David Hockney, who has finally downed his brushes at the age of 88, spent a long lifetime proving that provincial origins were no barrier to swimming in the shallow end of international glamour. Born in Bradford in 1937, he emerged from the woolly north like a splash of primary colour in a sepia photograph, destined to make the art world look at itself in the mirror and wonder why it had bothered getting dressed.
Hockney’s early work announced him as one of the brighter sparks of British Pop Art, though he was always too interested in actual draughtsmanship to be mistaken for a mere ironist.
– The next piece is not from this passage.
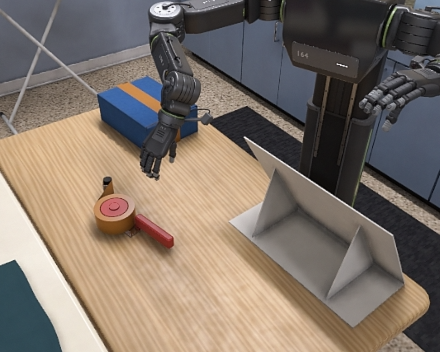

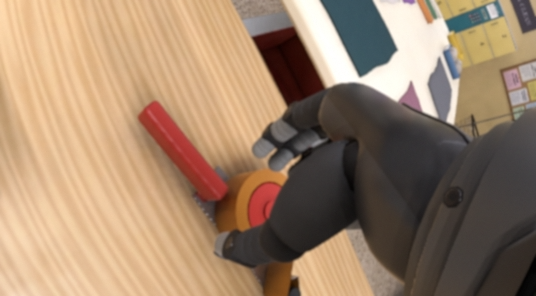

While others were busy silkscreening soup cans, he painted boys, swimming pools, and the occasional double portrait that suggested domesticity might be tolerable if the lighting was right. A Bigger Splash (1967) captured the essence of Californian hedonism: all surface, no regret, the perfect metaphor for a man who understood that life, like acrylic paint, looks better when it dries quickly. He decamped to Los Angeles in the Sixties and stayed long enough to make the place seem almost cultured, commuting between palm trees and the damp moors of Yorkshire with the cheerful inconsistency of a man who refused to be pinned down by geography or critical theory.
His portraits were mercilessly accurate without ever quite becoming cruel, a rare achievement in an age when most figurative painters were either sentimental or sneering. He drew his mother with the tender exasperation of a son who knows exactly how many times she has asked about the central heating. Later, he embraced technology with the wide-eyed enthusiasm of a retiree discovering emojis, producing iPad drawings that somehow made the tablet look like a serious artistic tool rather than an expensive distraction. The art market, never slow to recognise a living legend with a decent PR sense, rewarded him handsomely: Portrait of an Artist (Pool with Two Figures) fetched $90 million in 2018, proving that even in late capitalism, a well-placed diving board retains its value.
Hockney chain-smoked, wore loud jackets, and maintained the air of a mildly amused provincial who had somehow conquered the world without ever quite believing it mattered. He designed opera sets, argued about perspective with the ghosts of the Renaissance, and painted vast Yorkshire landscapes that made the English countryside look almost as vivid as his Californian fantasies. Through it all he retained the air of a man who had gate-crashed the party of modernism and decided to rearrange the furniture.
In an era of conceptual fog and performative despair, Hockney simply kept looking and kept painting. The results were frequently beautiful, occasionally repetitive, and never boring. He leaves behind a body of work that suggests pleasure is not the enemy of seriousness, and that even the most sophisticated eye might occasionally enjoy a decent view. The art world, which he both charmed and quietly mocked, will miss him more than it cares to admit.